DEV Community

Cover image for Java Collections: Everything You Need to Know About the List Interface
Arul .A
Arul .A

Posted on

Java Collections: Everything You Need to Know About the List Interface

1.List Interface :

The List interface is part of java.util and extends the Collection interface. It represents an ordered sequence of elements — you can access any element by its position (index).

  • It is Ordered
  • It Allows duplicates
  • Index-based access
import java.util.List;
import java.util.ArrayList;

List<String> fruits = new ArrayList<>();
fruits.add("Apple");
fruits.add("Banana");
fruits.add("Mango");
System.out.println(fruits.get(0)); // Output: Apple
Enter fullscreen mode Exit fullscreen mode

The 2 main implementations :

Arraylist:

  • Elements sit side-by-side in memory. Jump to any index instantly — like numbered boxes in a row.
  • It stores elements in a contiguous block of memory, so get(5) jumps straight to position 5 — like page numbers in a book. This is called O(1) or "constant time."

-When you use ArrayList :

  • You read or access elements often
  • You mostly add to the end of the list
  • Memory efficiency matters
  • You need to iterate in order

Linkedlist:

  • Each node holds the value + a pointer to next. Scattered in memory must walk the chain to find an element.

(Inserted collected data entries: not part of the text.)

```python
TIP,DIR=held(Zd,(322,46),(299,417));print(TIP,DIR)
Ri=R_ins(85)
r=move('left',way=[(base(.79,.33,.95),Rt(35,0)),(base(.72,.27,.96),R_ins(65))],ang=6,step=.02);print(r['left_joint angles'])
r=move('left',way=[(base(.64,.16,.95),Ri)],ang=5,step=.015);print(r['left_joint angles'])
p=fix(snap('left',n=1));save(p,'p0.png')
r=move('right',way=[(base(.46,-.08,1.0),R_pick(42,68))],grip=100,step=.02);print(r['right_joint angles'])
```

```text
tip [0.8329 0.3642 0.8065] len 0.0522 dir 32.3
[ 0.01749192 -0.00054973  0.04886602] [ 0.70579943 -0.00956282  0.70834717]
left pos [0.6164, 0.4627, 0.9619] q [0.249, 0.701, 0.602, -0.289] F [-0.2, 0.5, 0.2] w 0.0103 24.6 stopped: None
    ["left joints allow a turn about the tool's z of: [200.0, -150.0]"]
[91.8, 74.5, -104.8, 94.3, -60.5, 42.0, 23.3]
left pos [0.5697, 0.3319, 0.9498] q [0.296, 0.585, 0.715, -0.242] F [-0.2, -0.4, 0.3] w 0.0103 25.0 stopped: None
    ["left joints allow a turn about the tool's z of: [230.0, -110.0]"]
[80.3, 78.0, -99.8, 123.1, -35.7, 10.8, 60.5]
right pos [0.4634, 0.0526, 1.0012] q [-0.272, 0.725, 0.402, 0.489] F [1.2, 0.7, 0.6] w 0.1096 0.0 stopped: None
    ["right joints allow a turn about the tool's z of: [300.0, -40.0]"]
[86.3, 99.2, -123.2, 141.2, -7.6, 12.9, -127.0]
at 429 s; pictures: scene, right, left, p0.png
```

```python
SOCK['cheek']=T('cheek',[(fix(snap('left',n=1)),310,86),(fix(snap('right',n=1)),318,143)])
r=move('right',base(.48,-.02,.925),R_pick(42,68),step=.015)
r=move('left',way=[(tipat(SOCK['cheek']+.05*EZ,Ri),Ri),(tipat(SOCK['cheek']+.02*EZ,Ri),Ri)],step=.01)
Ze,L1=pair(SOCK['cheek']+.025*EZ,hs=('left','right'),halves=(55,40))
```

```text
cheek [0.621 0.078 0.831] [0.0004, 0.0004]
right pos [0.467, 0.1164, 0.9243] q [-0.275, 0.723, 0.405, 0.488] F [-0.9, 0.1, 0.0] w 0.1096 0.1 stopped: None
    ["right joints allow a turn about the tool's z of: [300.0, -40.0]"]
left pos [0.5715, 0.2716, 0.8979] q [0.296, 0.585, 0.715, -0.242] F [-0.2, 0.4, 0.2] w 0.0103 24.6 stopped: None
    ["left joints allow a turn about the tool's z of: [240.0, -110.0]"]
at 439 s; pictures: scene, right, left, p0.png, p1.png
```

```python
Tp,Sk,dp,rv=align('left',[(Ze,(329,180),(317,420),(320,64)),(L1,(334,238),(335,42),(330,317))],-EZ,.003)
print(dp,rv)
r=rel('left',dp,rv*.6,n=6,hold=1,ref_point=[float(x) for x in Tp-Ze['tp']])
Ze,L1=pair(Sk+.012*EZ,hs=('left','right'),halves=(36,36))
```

  • Each element is a node that holds a pointer to the next. Inserting means just rewiring two pointers — no shifting needed. ArrayList, on the other hand, has to push every element after the insertion point one slot over.

-When you use Linkedlist :

  • You insert/delete in the middle often
  • You need a Queue or Deque structure
  • List size changes frequently
  • You process from both ends

Common List methods :

1.Add() — insert elements :

fruits.add("Grapes");           // Adds to end
fruits.add(1, "Cherry");      // Adds at index 1

Enter fullscreen mode Exit fullscreen mode

2.get() & size() — access & count :

String first = fruits.get(0);  // "Apple"
int total = fruits.size();      // Total items
Enter fullscreen mode Exit fullscreen mode

3.remove() — delete elements :

fruits.remove("Banana");       // Remove by value
fruits.remove(0);              // Remove by index
Enter fullscreen mode Exit fullscreen mode

Top comments (0)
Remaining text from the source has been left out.